88. Goethe an Kestner.

Am ersten Christtage, morgends nach sechs. (1773.)

Es ist ein Jahr dass ich um eben die Stunde an euch schrieb, meine lieben, wie manches hat sich verändert seit der Zeit.

Ich hab euch lange nicht geschrieben, das macht dass es bunt um mich zugeht.

Ich danke dir liebe Lotte dass du mir für meine Spinneweben einen Brief geschenkt hast. Wenn ich das gehofft hätte, wäre mein Geschenk eigennützig gewesen. Ich habe ihn wohl hundertmal geküßt. Es giebt Augenblicke wo man erst merkt wie lieb man seine Freunde hat.

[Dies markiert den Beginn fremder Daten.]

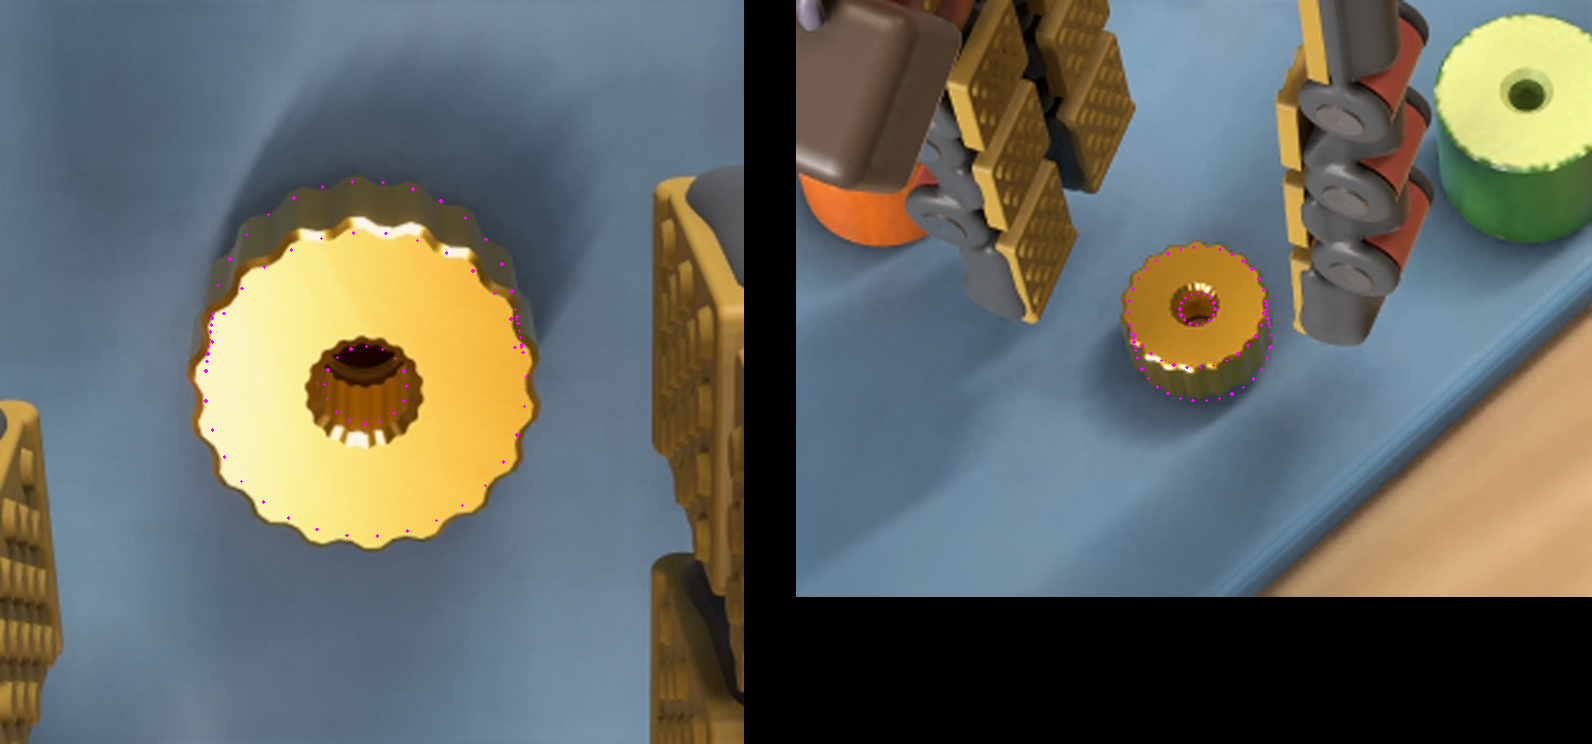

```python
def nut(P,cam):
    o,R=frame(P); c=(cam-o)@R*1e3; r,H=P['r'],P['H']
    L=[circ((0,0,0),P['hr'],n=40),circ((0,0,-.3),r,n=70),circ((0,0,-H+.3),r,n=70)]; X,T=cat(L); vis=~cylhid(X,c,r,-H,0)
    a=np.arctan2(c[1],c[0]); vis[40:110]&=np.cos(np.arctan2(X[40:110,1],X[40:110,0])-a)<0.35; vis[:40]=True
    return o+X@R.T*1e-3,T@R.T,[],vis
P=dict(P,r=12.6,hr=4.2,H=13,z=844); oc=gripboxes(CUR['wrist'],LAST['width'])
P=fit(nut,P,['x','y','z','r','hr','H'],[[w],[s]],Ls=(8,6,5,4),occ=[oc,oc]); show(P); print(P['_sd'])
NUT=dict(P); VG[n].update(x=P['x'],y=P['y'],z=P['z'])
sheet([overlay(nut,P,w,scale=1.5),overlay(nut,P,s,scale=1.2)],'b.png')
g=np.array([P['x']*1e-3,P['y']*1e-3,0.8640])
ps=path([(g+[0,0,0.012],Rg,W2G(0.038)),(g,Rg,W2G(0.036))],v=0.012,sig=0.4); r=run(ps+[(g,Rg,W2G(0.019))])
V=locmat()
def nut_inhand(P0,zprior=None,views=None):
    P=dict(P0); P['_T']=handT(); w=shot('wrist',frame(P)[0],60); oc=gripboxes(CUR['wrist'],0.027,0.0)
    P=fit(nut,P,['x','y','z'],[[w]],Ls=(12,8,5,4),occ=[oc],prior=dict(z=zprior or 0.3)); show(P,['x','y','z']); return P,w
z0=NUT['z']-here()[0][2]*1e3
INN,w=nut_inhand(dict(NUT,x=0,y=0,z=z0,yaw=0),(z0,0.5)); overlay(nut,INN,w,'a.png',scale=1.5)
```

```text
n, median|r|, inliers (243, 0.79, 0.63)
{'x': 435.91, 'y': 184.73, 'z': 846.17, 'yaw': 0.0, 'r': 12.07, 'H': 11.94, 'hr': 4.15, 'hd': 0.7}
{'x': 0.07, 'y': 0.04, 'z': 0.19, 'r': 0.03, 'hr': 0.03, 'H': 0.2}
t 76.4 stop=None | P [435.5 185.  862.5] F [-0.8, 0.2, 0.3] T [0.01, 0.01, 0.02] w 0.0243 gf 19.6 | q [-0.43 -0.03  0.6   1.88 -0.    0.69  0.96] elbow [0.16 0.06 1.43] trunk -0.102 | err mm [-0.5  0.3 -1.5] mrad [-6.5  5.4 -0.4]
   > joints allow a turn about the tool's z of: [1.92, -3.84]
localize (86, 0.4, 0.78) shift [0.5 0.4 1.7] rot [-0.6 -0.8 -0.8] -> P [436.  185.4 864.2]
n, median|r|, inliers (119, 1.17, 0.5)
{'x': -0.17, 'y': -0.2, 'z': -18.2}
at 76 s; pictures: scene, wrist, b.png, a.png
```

Ich kann euch die Freude nicht beschreiben die ich hatte Merken wieder zu sehn, er kam acht Tage eh ich’s vermuthete, und sas bey meinem Vater in der Stube, ich kam nach Hause, ohne was zu wissen, tret ich hinein und höre seine Stimme eher als ich ihn sehe. Du kennst mich Lotte.

Die Stelle in deinem Brief die einen Wink enthält von möglicher Näherung zu euch, ist mir durch die Seele gangen. Ach es ist das schon so lange mein Traum als ihr weg seyd. Aber es wird wohl auch Traum bleiben. Mein Vater hätte zwar nichts dagegen wenn ich in fremde Dienste gienge, auch hält mich hier weder Liebe noch Hoffnung eines Amts — und so scheint es könnt ich wohl einen Versuch wagen, wieder einmal wie’s draussen aussieht.

Aber Kestner, die Talente und Kräffte die ich habe, brauch ich für mich selbst gar zu sehr, ich binn von ieher gewohnt nur nach meinem Instinkt zu handeln, und damit könnte keinem Fürsten gedient seyn. Und dann biss ich politische Subordination lernte — Es ist ein verfluchtes Volk, die Franckfurter, pflegt der Präs. v. Moser zu sagen, man kann ihre eigensinnigen Köpfe nirgends hin brauchen. Und wenn auch das nicht wäre, unter all meinen Talenten ist meine Jurisprudenz der geringsten eins. Das bissgen Theorie und Menschenverstand richtens nicht aus — Hier geht meine Praxis mit meinen Kenntnissen Hand in Hand, ich lerne ieden Tag und haudere mich weiter. — Aber in einem Justiz-Collegio — Ich habe mich von ieher gehütet ein Spiel zu spielen da ich der unerfahrenste am Tisch war — Also — doch möcht ich wissen ob deine Worte etwas mehr als Wunsch und Einfall waren.

Meine Schwester ist brav. Sie lernt leben! und nur bey verwickelten misslichen Fällen erkennt der Mensch was in ihm stickt. Es geht ihr wohl und Schl. ist der beste Ehemann wie er der zärtlichste und unverrückteste Liebhaber war.